In einem Livestream-Konzert am 13. April 2021 um 19:30 Uhr wird David Philip Heftis Mormorando – Musik für Flöte, Oboe, Klarinette und Fagott von den Swiss Chamber Soloists Felix Renggli, Emanuel Abbühl, Stojan Krkuleski und Sergio Azzolini uraufgeführt. Des Weiteren wird im Konzert auch Bachs Ricercare a 6 in Heftis Bearbeitung für Bläser gespielt sowie Mozarts Gran Partita von den Mitgliedern der Swiss Chamber Academy.
Das Konzert kann man sich hier ansehen.

VIAMOZART
13. April 2021, 19:30 Uhr
Bach: Ricercare a 6 – Bearbeitung für Bläser von David Philip Hefti
Hefti: Mormorando – Musik für Flöte, Oboe, Klarinette und Fagott
– URAUFFÜHUNG
Mozart: Gran Partita in B-Dur mehr lesen weniger

Light and Shade – neue CD von David Philip Hefti

David Philip Hefti und das Amaryllis Quartett präsentieren auf der CD „Light and Shade“ Ersteinspielungen von drei Werken Heftis für Streichquartett und Solisten. Am 18. März 2021 erscheint die Aufnahme bei NEOS; im Mai wird die CD auf allen digitalen Kanälen verfügbar sein.

„Light and Shade“ entstand aus einer langjährigen Zusammenarbeit zwischen dem Amaryllis Quartett und Hefti und ist gleichzeitig das erste gemeinsame CD-Projekt:

An durchsichtigen Fäden – für Mezzosopran und Streichquartett auf ein Gedicht von Kurt Aebli aus 2018 ist dem Amaryllis Quartett und der Mezzosopranistin Maria Riccarda Wesseling gewidmet; Uraufführung April 2018 in Lübeck

Concubia nocte – Musik zur zweiten Nachtwache (Streichquartett Nr. 5) aus 2018; Uraufführung Oktober 2018 im Kloster Engelberg mit dem Merel Quartett

Danse interstellaire – Trauermusik für Bassettklarinette und Streichquartett aus 2014 mit dem Amaryllis Quartett und Bernhard Röthlisberger an der Bassettklarinette, ist David Philip Heftis Mutter gewidmet; Uraufführung Oktober 2015 im Schloss Schwetzingen mit Nikolaus Friedrich und dem Amaryllis Quartett

„Die langjährige Zusammenarbeit mit dem Amaryllis Quartett gehört zu den beglückendsten Verbindungen meiner bisherigen Laufbahn. Die vier Musiker*innen kombinieren die analytische Durchdringung der Werke mit einer emotionalen Herangehensweise an die Musik und gehören dadurch – in meinen Ohren – zu den besten Streichquartetten der Gegenwart. Dass unsere Partnerschaft durch die erste gemeinsame CD „Light and Shade“ gekrönt wird, freut und ehrt mich besonders.“ David Philip Hefti mehr lesen weniger

David Philip Hefti dirigiert das Musikkollegium Winterthur

Der Komponist und Dirigent David Philip Hefti wird am Freitag 29. Januar 2021 das Musikkollegium Winterthur in einem Hauskonzert dirigieren. Neben Mozart stehen auch Heftis eigene Kompositionen auf dem Programm so auch die Uraufführung seines Werkes Cantabile – Konzert für Viola und Orchester, eine Auftragskomposition des Musikkollegiums Winterthur aus dem Jahr 2019. Mit dem Orchester und auch dem Solisten des Abends Jürg Dähler verbindet Hefti schon eine lange Freundschaft.

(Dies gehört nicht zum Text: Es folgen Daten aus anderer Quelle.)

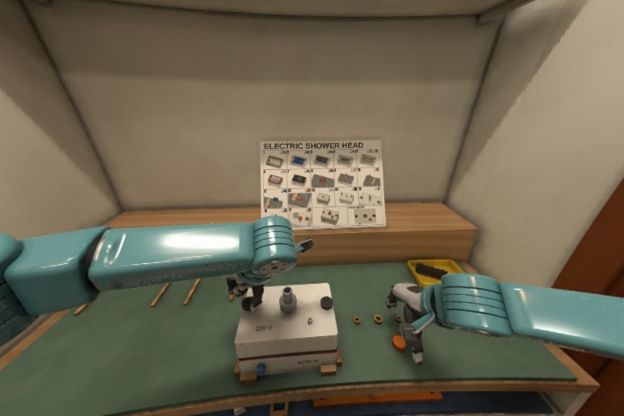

Überblick über das Konzert:
29. Januar 2021, 19:30 Uhr, Streaming Konzert
Mozart: Sinfonie Nr. 1 Es Dur
Hefti: Cantabile – Konzert für Viola und Orchester (UA)
* * * * *
Hefti: Adagietto für Streichorchester
Mozart: Sinfonie Nr. 25 g-Moll

Mehr Infos zum Hauskonzert und zu Tickets erhalten Sie hier. mehr lesen weniger

Supersonic Award für Die Schneekönigin

Die CD von David Philip Heftis zweitem Musiktheater Die Schneekönigin wurde im November 2020 mit dem Supersonic Award ausgezeichnet.

Rezensent Uwe Krusch vom Pizzicato-Magazin schreibt:

Dem Märchen Die Schneekönigin des dänischen Dichters Hans Christian Andersen folgt diese musikalische Geschichte auf ein Libretto von Andreas Schäfer. David Philip Hefti hat die Musik komponiert. Die Erstaufführung vom Auftrag gebenden Tonhalle Orchester Zürich liegt nun aufgezeichnet vor.

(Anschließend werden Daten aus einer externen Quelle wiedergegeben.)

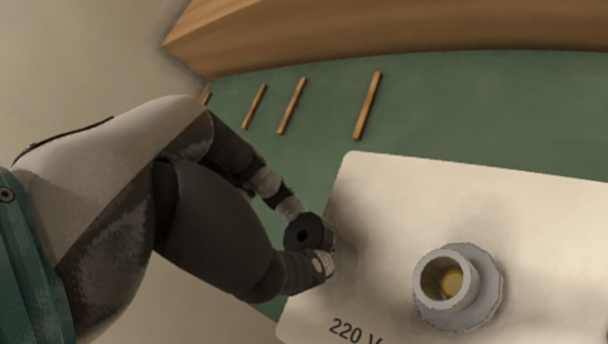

Die Erzählung handelt von einem kleinen Mädchen, das seinen von der Schneekönigin entführten langjährigen Spielgefährten sucht. Wie viele andere Märchen aus Andersens Feder thematisiert auch dieses das kleine Glück der einfachen Leute in humorvoller und ironischer Weise. Die Suche des Mädchens spielt sich in traumartigen Szenerien ab, in denen sie auf diverse Gestalten trifft, bis sie den Gesuchten mit ihren Tränen erlöst.

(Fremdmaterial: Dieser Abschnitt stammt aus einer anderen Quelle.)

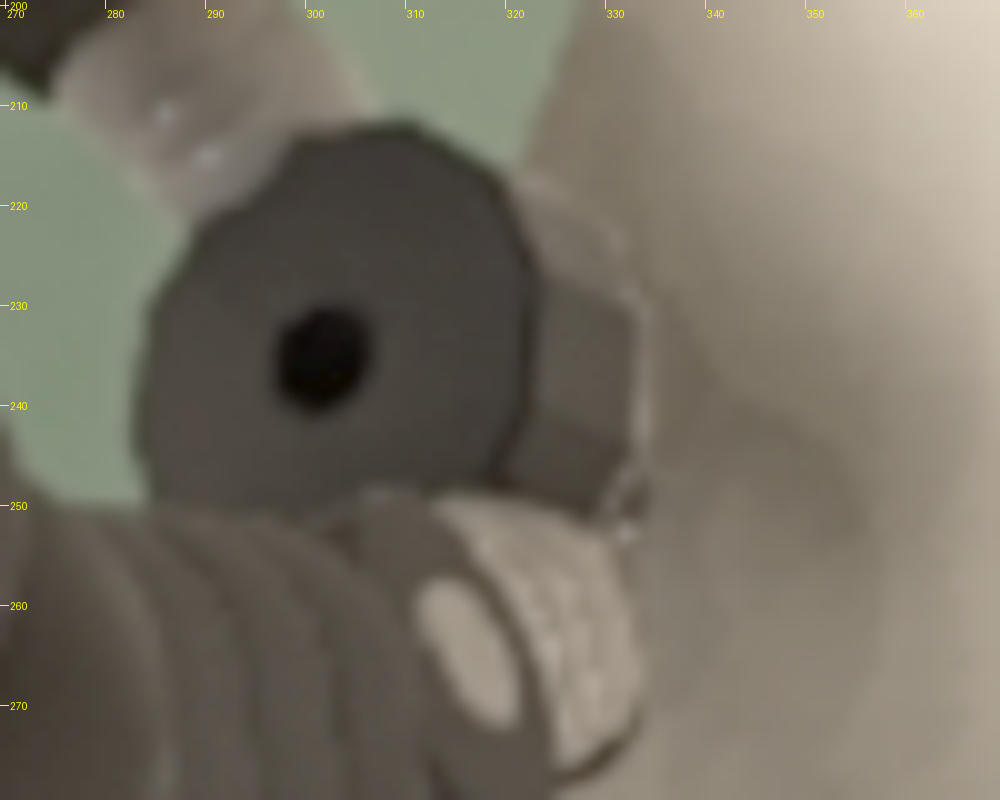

Obwohl Hefti mit moderner Tonsprache inklusive mikrotonalen Elementen arbeitet, entfaltet diese Musik eine mehr als ansprechende Klanglandschaft. Das mag auch daran liegen, dass man den gesungenen bzw. gesprochenen Worten lauscht und die Musik eher als Stimmungen beleuchtende und charakterisierende Komponente denn als selbständiges Element wahrnimmt, so dass sie im Verbund mit den Stimmen eine eher verzaubernde als verstörende Wirkung entfaltet. Dazu trägt auch das engagierte und die Köstlichkeiten der Partitur auslotende Spiel des Tonhalle Orchesters aus Zürich unter Leitung des Komponisten bei.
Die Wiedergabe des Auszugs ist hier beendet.